Das Fest der Erhöhung des heiligen Kreuzes

(14. September)

Der Gnadenzug zu Christus

Et ego, si exaltatus fuero a terra, omnia traham ad me ipsum.
„Und ich, wenn ich erhöht sein werde von der Erde, will Alles zu mir ziehen“ (Joh. XII. 32)

Alles zu Mir ziehen

Erwäge: es ist ein sehr häufiger Brauch in der heiligen Schrift, daß der Ausdruck Alles angewendet wird, wo man alle Menschen verstanden wissen will.
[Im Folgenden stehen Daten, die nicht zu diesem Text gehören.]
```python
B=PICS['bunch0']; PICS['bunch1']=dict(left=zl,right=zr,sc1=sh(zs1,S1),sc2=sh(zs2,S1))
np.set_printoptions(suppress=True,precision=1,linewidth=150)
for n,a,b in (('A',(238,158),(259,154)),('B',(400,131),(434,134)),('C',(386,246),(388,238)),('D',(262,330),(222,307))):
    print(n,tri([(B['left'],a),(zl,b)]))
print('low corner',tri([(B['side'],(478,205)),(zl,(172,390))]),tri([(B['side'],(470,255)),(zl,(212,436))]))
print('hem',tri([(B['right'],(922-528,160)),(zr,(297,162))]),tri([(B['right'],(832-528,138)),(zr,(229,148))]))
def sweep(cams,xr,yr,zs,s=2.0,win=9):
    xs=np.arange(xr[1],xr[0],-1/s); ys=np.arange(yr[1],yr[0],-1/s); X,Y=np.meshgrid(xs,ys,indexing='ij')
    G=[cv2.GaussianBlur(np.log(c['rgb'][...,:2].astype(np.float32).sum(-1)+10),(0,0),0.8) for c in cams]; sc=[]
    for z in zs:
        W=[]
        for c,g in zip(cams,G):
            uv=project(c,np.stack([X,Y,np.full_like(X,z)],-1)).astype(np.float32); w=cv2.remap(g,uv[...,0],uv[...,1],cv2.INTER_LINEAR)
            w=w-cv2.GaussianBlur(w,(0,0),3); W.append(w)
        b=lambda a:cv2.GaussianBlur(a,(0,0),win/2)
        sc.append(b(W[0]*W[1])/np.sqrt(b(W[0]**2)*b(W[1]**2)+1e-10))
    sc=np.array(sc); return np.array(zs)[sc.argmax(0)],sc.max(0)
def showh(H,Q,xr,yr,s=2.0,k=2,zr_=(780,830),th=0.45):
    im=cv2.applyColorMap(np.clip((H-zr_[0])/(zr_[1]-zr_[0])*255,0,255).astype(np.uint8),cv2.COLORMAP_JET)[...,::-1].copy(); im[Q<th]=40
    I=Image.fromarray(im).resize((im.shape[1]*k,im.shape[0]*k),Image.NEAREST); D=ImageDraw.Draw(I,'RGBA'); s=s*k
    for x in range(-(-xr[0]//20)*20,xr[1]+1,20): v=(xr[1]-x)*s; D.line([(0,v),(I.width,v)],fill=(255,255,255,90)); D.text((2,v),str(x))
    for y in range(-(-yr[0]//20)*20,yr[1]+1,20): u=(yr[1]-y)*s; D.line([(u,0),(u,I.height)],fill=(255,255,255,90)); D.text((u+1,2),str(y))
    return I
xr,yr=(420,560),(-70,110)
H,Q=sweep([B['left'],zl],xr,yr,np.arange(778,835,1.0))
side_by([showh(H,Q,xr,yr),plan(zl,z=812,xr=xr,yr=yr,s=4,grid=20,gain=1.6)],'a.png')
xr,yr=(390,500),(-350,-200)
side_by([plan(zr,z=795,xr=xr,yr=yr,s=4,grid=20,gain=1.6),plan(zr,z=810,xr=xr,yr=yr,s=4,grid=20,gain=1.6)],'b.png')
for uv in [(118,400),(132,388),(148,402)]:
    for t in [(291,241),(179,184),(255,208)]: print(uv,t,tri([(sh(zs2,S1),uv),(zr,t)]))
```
So liest man an einer Stelle: „Alles, was der Vater mir gibt, wird zu mir kommen“ (Joh. 6,37), das heißt: jeder Mensch, den der Vater mir gibt; und anderswo: „Die Schrift hat Alles unter die Sünde verschlossen“ (Gal. 3,22); und wieder: „Du hast ihm die Macht über alles Fleisch gegeben, damit er Allem, was du ihm gegeben hast, das ewige Leben gebe“ (Joh. 17,2); – als wäre der Mensch gleichsam ein kleines All.
Wenn du daher die Worte des Herrn vernimmst: „Und ich, wenn ich erhöht sein werde von der Erde, will Alles zu mir ziehen“, so wisse, daß er hier durch den Ausdruck Alles eigentlich nicht die Vorbilder des alten Bundes oder die Weissagungen, die Wunder und Zeichen oder die Elemente, welche bei seinem Tod erschüttert wurden, bezeichnen wollte, wie einige Heilige in ihrer Auslegung meinten, die sie übrigens in sehr gelehrter Weise zu begründen suchten; noch auch bloß alle verschiedenen Gattungen der Menschen, als da sind die Juden, die Griechen, die Römer und andere; sondern er wollte darunter wirklich alle Menschen im Ganzen und Einzelnen verstanden wissen. Dieses geht klar aus der griechischen Urschrift hervor, in welcher man ausdrücklich liest: „Ich will Alle zu mir ziehen.“ (Joh. 12,32)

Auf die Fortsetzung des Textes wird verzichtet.